For years, Allan worked closely with Dr. Norman Bethune. Bethune – a Canadian and a Communist – single-handedly brought medicine to rural China during the Second-Sino Japanese War (1937-1945). Today, Bethune is a revered figure in China. Allan fought for years to get a film made of Bethune’s life, finally succeeding in 1990 with Donald Sutherland playing Bethune. Interestingly, one of Allan’s plays was directed by Sean Connery in London in 1969.

Image result for jimmy durante
Jimmy Durante: the Schnozzola.

The Great Rupert stars “The Great Durante”. And Jimmy Durante….needs his own post. Suffice it to say that Durante is a legend in the entertainment business and has few peers and there has certainly never been anyone like him. Rupert came at the end of a long run of films for Durante and he would only star in two more films. He is typically great in this film.

Terry Moore is a fascinating actress. Rupert was the third film she made billed as “Terry Moore” (the second was Mighty Joe Young). Afterwards she appeared in small films until 1952 when she received an Academy Award nomination for Come Back, Little Sheba. Later, she was seen in Beneath the 12-Mile Reef, Daddy Long Legs, Bernardine and Peyton Place. She is perhaps more well known for her five husbands and a long relationship with Howard Hughes. She claimed that her and Hughes were actually married although the courts denied her widow’s rights. The Hughes estate, however, acknowledged her long relationship with Hughes with a settlement that Moore described as “not more than eight figures” but that a Hughes biographer says was more like $350,000 – well, Moore wasn’t lying, I guess. Terry Moore is still with us at 89 years of age.

Rupert6
Pretty Terry Moore with Tom Drake on Christmas morning in “The Great Rupert”.

Tom Drake was born in Brooklyn and usually played the boy-next-door type. He is probably best known for playing the boy next door, literally – next door to Judy Garland – in 1944’s Meet Me in St. Louis. He worked steadily through the late 1940’s making appearances in Courage of Lassie (1946) and Words and Music (1948). After The Great Rupert, things began to dry up. His only other notable film appearance was in Raintree County in 1957. He moved into TV and then passed away relatively young at 64 in 1982.

A rather benign music score was provided for this film by composer-conductor Leith Stevens. Stevens is revered in some quarters today for his many edgy “crime jazz” scores for film noirs in the late-’40’s and early-’50’s such as Larceny, Beware, My Lovely, and The Bigamist. He was also George Pal’s go-to composer, working on the Pal-produced Destination Moon, When Worlds Collide and The War of the Worlds. He also scored The Wild One with Marlon Brando and A New Kind of Love with Paul Newman. If you want an audio companion to the dark mood and dire straits of the film noir world, you can look to Leith Stevens. An interesting side note; his last composing credit appears on the 1971 TV movie Assault on the Wayne, a Cold War-themed action film that co-starred Leonard Nimoy and that was originally broadcast the same night that All in the Family premiered. Sadly, he died of a heart attack when he was 60 after hearing of his wife’s death in an auto accident.

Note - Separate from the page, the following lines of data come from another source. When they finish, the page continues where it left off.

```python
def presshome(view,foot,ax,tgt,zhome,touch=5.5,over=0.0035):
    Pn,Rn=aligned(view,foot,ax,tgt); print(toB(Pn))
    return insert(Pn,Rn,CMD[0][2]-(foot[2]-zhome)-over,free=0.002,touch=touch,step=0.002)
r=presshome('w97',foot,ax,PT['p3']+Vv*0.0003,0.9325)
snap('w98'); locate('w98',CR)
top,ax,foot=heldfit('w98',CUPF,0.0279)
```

So, a Canadian Communist writes about a dancing squirrel and a Canadian surgeon who was a hero of the Chinese Revolution? And from this we get Durante in The Great Rupert? True story. And it’s a pretty engaging film. It doesn’t stay “Christmas” for very long but it’s charm lies in the subtleties of the plot: the precision of Dingle making his deposits into the wall leading to Rupert clearing his hutch aligning with Mama saying her prayers and looking up at the hole in the skylight. It’s a pleasant little story with a likeable cast. The film is in the public domain and you can watch it at the Internet Archive  and on YouTube.